[PATCH 5/5] pintrl: meson: add support for GPIO interrupts
Linus Walleij
linus.walleij at linaro.org
Thu May 11 08:10:36 PDT 2017
On Sun, May 7, 2017 at 6:34 PM, Heiner Kallweit <hkallweit1 at gmail.com> wrote:
> Add support for GPIO interrupts on Amlogic Meson SoC's.
>
> There's a limit of 8 parent interupts which can be used in total.
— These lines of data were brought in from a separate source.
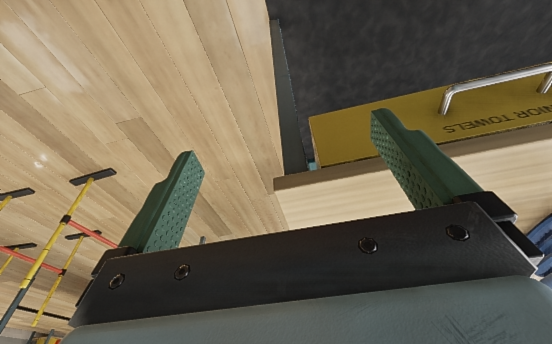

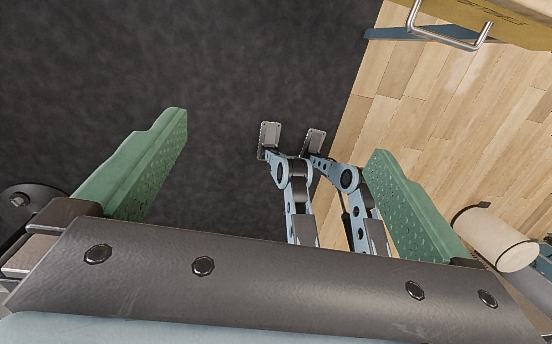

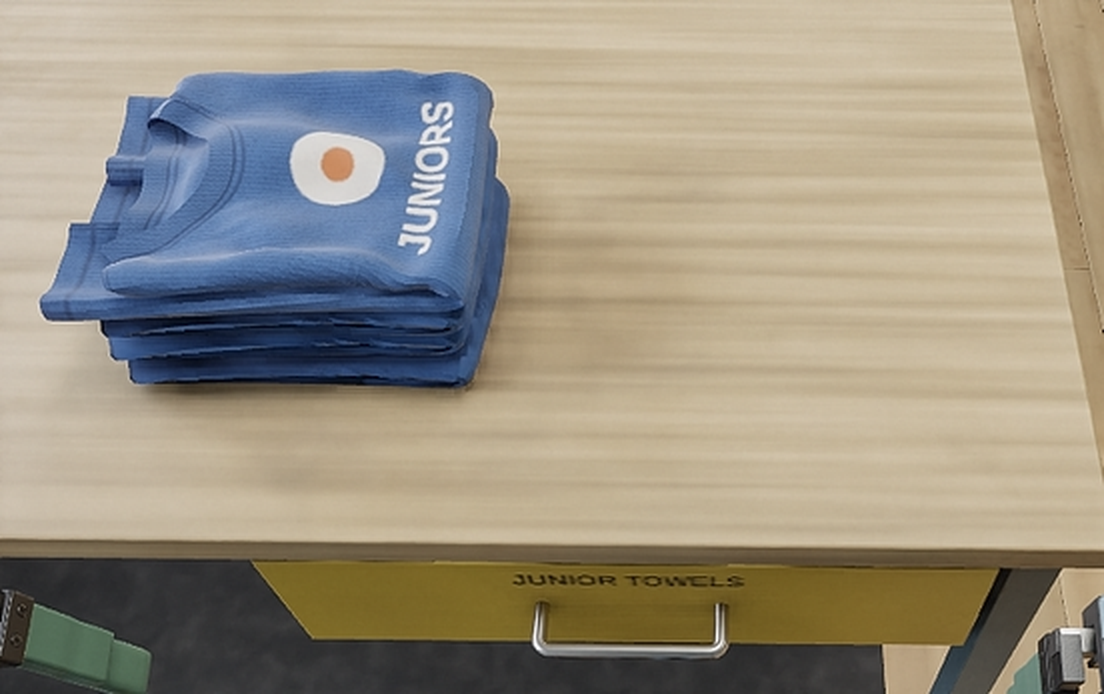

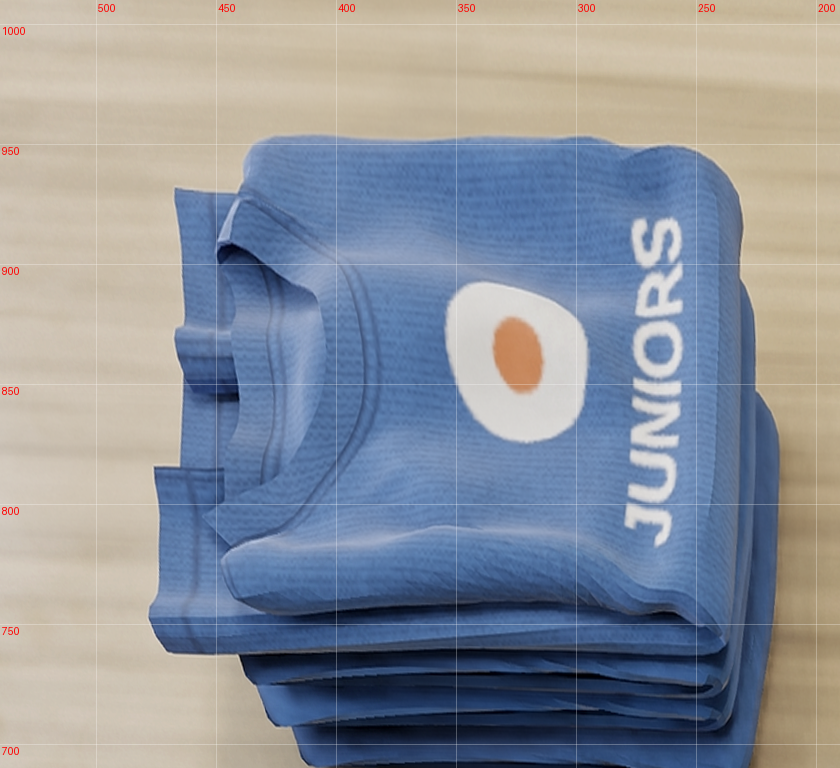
> Note that IRQ_TYPE_EDGE_BOTH interrupts reserve two parent IRQ's,
> one for each edge.
>
> Signed-off-by: Heiner Kallweit <hkallweit1 at gmail.com>
(..)
> select GPIOLIB
> + select GPIOLIB_IRQCHIP
This is nice.
> +static int meson_gpio_to_hwirq(struct meson_bank *bank, unsigned int offset)
> +{
> + int hwirq;
> +
> + if (bank->irq_first < 0)
> + /* this bank cannot generate irqs */
> + return -EINVAL;
> +
> + hwirq = offset - bank->first + bank->irq_first;
> +
> + if (hwirq > bank->irq_last)
> + /* this pin cannot generate irqs */
> + return -EINVAL;
> +
> + return hwirq;
> +}
So this is the kind of stuff I want the gpiolib core to handle. We
cant just proliferate
hundreds of drivers to bank-to-irq mappings of cascaded IRQs.
> +static int meson_gpio_alloc_irq_slot(struct irq_data *data, int num_slots,
> + int *slots)
> +{
> + int i, cnt = 0;
> +
> + mutex_lock(&meson_gpio_irq_slot_mutex);
> +
> + for (i = 0; i < meson_gpio_num_irq_slots; i++)
> + if (!meson_gpio_irq_slots[i].owner) {
> + meson_gpio_irq_slots[i].owner = data->irq;
> + slots[cnt++] = i;
> + if (cnt == num_slots)
> + break;
> + }
> +
> + if (cnt < num_slots)
> + for (i = 0; i < cnt; i++)
> + meson_gpio_irq_slots[i].owner = 0;
> +
> + mutex_unlock(&meson_gpio_irq_slot_mutex);
> +
> + return cnt == num_slots ? 0 : -ENOSPC;
> +}
I don't understand what is happening here but it looks like a hierarchical
IRQ domain.
> +static int meson_gpio_irq_request_resources(struct irq_data *data)
> +{
> + struct gpio_chip *chip = irq_data_get_irq_chip_data(data);
> + unsigned gpio = irqd_to_hwirq(data);
> +
> + return gpiochip_lock_as_irq(chip, gpio);
> +}
> +
> +static void meson_gpio_irq_release_resources(struct irq_data *data)
> +{
> + struct gpio_chip *chip = irq_data_get_irq_chip_data(data);
> + unsigned gpio = irqd_to_hwirq(data);
> +
> + meson_gpio_free_irq_slot(data);
> + gpiochip_unlock_as_irq(chip, gpio);
> +}
Nice that you implemented this though.
> +static void meson_gpio_set_hwirq(int idx, int hwirq)
> +{
> + int reg = idx > 3 ? REG_PIN_47_SEL : REG_PIN_03_SEL;
> + int shift = 8 * (idx % 4);
> +
> + regmap_update_bits(meson_gpio_irq_regmap, reg, 0xff << shift,
> + hwirq << shift);
> +}
So you program the hardware to route the IRQ, OK.
> +static int meson_gpio_irq_set_type(struct irq_data *data, unsigned int type)
> +{
(...)
> + for (i = 0; i < num_slots; i++) {
> + irq = meson_gpio_irq_slots[slots[i]].irq;
> + ret = irq_set_irq_type(irq, val);
> + if (ret)
> + break;
> + ret = request_irq(irq, meson_gpio_irq_handler, 0,
> + "GPIO parent", data);
> + if (ret)
> + break;
Issueing request_irq() inside .set_type() is definately wrong.
You want to do chained or nested IRQs for this, possible hierarchical
as well.
> + return gpiochip_irqchip_add(&pc->chip, &pc->irq_chip, 0,
> + handle_simple_irq, IRQ_TYPE_NONE);
gpiochip_irqchip_add() should be followed by
gpiochip_set_chained_irqchip() or gpiochip_set_nested_irqchip().
Else we are not providing the helpers you need.
Which I guess is the case.
I'm a bit confused, I think we need a better understanding of how the
hardware works.
Is it a chained interrupt handler where you can select a number of
GPIOs in each bank to cascade IRQs off?